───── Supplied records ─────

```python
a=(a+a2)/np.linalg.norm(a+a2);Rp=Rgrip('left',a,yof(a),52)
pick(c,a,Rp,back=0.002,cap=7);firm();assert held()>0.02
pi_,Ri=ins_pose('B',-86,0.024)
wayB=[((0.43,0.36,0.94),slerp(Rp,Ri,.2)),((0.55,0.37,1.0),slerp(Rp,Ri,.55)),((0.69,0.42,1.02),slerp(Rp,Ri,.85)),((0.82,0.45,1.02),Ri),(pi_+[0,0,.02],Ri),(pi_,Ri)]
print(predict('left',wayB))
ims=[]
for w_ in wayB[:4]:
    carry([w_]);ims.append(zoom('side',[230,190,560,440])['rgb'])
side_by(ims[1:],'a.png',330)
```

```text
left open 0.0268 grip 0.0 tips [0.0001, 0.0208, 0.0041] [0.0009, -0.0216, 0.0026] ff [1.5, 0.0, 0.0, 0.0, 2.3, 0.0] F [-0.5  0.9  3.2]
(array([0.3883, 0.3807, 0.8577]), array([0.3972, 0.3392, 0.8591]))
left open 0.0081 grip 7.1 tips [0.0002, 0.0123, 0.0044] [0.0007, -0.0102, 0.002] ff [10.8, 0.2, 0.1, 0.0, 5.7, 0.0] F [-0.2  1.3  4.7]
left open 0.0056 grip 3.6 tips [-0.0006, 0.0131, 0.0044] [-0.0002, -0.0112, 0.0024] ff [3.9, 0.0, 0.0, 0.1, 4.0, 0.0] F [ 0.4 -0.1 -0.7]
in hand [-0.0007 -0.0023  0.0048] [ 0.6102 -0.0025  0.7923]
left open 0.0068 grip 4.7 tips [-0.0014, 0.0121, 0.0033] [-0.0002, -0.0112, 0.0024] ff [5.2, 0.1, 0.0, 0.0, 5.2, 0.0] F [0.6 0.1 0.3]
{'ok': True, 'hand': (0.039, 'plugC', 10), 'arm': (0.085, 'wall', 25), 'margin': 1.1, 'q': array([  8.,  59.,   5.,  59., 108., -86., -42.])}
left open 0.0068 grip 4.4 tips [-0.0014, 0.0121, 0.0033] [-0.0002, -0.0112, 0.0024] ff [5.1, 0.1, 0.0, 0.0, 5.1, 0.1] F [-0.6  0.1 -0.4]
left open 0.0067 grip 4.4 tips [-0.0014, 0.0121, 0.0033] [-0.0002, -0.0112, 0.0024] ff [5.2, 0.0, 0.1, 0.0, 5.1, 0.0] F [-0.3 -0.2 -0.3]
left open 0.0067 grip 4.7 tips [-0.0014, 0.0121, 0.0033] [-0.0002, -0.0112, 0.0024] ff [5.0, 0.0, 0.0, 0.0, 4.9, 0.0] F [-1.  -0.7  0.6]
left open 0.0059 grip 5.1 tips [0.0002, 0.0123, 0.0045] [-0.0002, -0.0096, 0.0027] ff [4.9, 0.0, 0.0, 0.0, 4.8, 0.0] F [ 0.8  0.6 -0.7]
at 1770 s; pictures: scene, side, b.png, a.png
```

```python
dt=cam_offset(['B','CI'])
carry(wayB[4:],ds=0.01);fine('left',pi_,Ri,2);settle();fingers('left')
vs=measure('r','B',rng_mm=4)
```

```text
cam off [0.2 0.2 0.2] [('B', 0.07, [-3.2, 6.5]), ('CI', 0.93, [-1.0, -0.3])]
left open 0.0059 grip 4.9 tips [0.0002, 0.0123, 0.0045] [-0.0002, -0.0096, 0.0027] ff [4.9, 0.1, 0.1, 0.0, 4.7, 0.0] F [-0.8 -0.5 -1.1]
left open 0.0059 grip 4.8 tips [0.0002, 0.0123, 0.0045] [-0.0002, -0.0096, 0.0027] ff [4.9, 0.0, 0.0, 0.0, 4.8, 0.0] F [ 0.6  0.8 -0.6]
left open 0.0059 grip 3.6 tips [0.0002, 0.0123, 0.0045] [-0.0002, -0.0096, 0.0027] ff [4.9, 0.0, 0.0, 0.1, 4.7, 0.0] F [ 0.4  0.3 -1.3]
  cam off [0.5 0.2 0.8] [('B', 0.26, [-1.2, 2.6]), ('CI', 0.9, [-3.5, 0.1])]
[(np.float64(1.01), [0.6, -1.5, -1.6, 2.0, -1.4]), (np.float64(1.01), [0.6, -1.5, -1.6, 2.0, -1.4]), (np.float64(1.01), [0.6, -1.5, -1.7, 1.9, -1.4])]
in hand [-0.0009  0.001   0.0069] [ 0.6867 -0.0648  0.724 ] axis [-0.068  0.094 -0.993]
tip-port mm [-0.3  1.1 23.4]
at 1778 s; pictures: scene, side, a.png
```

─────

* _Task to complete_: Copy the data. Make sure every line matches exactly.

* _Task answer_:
```python
a=(a+a2)/np.linalg.norm(a+a2);Rp=Rgrip('left',a,yof(a),52)
pick(c,a,Rp,back=0.002,cap=7);firm();assert held()>0.02
pi_,Ri=ins_pose('B',-86,0.024)
wayB=[((0.43,0.36,0.94),slerp(Rp,Ri,.2)),((0.55,0.37,1.0),slerp(Rp,Ri,.55)),((0.69,0.42,1.02),slerp(Rp,Ri,.85)),((0.82,0.45,1.02),Ri),(pi_+[0,0,.02],Ri),(pi_,Ri)]
print(predict('left',wayB))
ims=[]
for w_ in wayB[:4]:
    carry([w_]);ims.append(zoom('side',[230,190,560,440])['rgb'])
side_by(ims[1:],'a.png',330)
```

```text
left open 0.0268 grip 0.0 tips [0.0001, 0.0208, 0.0041] [0.0009, -0.0216, 0.0026] ff [1.5, 0.0, 0.0, 0.0, 2.3, 0.0] F [-0.5  0.9  3.2]
(array([0.3883, 0.3807, 0.8577]), array([0.3972, 0.3392, 0.8591]))
left open 0.0081 grip 7.1 tips [0.0002, 0.0123, 0.0044] [0.0007, -0.0102, 0.002] ff [10.8, 0.2, 0.1, 0.0, 5.7, 0.0] F [-0.2  1.3  4.7]
left open 0.0056 grip 3.6 tips [-0.0006, 0.0131, 0.0044] [-0.0002, -0.0112, 0.0024] ff [3.9, 0.0, 0.0, 0.1, 4.0, 0.0] F [ 0.4 -0.1 -0.7]
in hand [-0.0007 -0.0023  0.0048] [ 0.6102 -0.0025  0.7923]
left open 0.0068 grip 4.7 tips [-0.0014, 0.0121, 0.0033] [-0.0002, -0.0112, 0.0024] ff [5.2, 0.1, 0.0, 0.0, 5.2, 0.0] F [0.6 0.1 0.3]
{'ok': True, 'hand': (0.039, 'plugC', 10), 'arm': (0.085, 'wall', 25), 'margin': 1.1, 'q': array([  8.,  59.,   5.,  59., 108., -86., -42.])}
left open 0.0068 grip 4.4 tips [-0.0014, 0.0121, 0.0033] [-0.0002, -0.0112, 0.0024] ff [5.1, 0.1, 0.0, 0.0, 5.1, 0.1] F [-0.6  0.1 -0.4]
left open 0.0067 grip 4.4 tips [-0.0014, 0.0121, 0.0033] [-0.0002, -0.0112, 0.0024] ff [5.2, 0.0, 0.1, 0.0, 5.1, 0.0] F [-0.3 -0.2 -0.3]
left open 0.0067 grip 4.7 tips [-0.0014, 0.0121, 0.0033] [-0.0002, -0.0112, 0.0024] ff [5.0, 0.0, 0.0, 0.0, 4.9, 0.0] F [-1.  -0.7  0.6]
left open 0.0059 grip 5.1 tips [0.0002, 0.0123, 0.0045] [-0.0002, -0.0096, 0.0027] ff [4.9, 0.0, 0.0, 0.0, 4.8, 0.0] F [ 0.8  0.6 -0.7]
at 1770 s; pictures: scene, side, b.png, a.png
```

```python
dt=cam_offset(['B','CI'])
carry(wayB[4:],ds=0.01);fine('left',pi_,Ri,2);settle();fingers('left')
vs=measure('r','B',rng_mm=4)
```

```text
cam off [0.2 0.2 0.2] [('B', 0.07, [-3.2, 6.5]), ('CI', 0.93, [-1.0, -0.3])]
left open 0.0059 grip 4.9 tips [0.0002, 0.0123, 0.0045] [-0.0002, -0.0096, 0.0027] ff [4.9, 0.1, 0.1, 0.0, 4.7, 0.0] F [-0.8 -0.5 -1.1]
left open 0.0059 grip 4.8 tips [0.0002, 0.0123, 0.0045] [-0.0002, -0.0096, 0.0027] ff [4.9, 0.0, 0.0, 0.0, 4.8, 0.0] F [ 0.6  0.8 -0.6]
left open 0.0059 grip 3.6 tips [0.0002, 0.0123, 0.0045] [-0.0002, -0.0096, 0.0027] ff [4.9, 0.0, 0.0, 0.1, 4.7, 0.0] F [ 0.4  0.3 -1.3]
  cam off [0.5 0.2 0.8] [('B', 0.26, [-1.2, 2.6]), ('CI', 0.9, [-3.5, 0.1])]
[(np.float64(1.01), [0.6, -1.5, -1.6, 2.0, -1.4]), (np.float64(1.01), [0.6, -1.5, -1.6, 2.0, -1.4]), (np.float64(1.01), [0.6, -1.5, -1.7, 1.9, -1.4])]
in hand [-0.0009  0.001   0.0069] [ 0.6867 -0.0648  0.724 ] axis [-0.068  0.094 -0.993]
tip-port mm [-0.3  1.1 23.4]
at 1778 s; pictures: scene, side, a.png
```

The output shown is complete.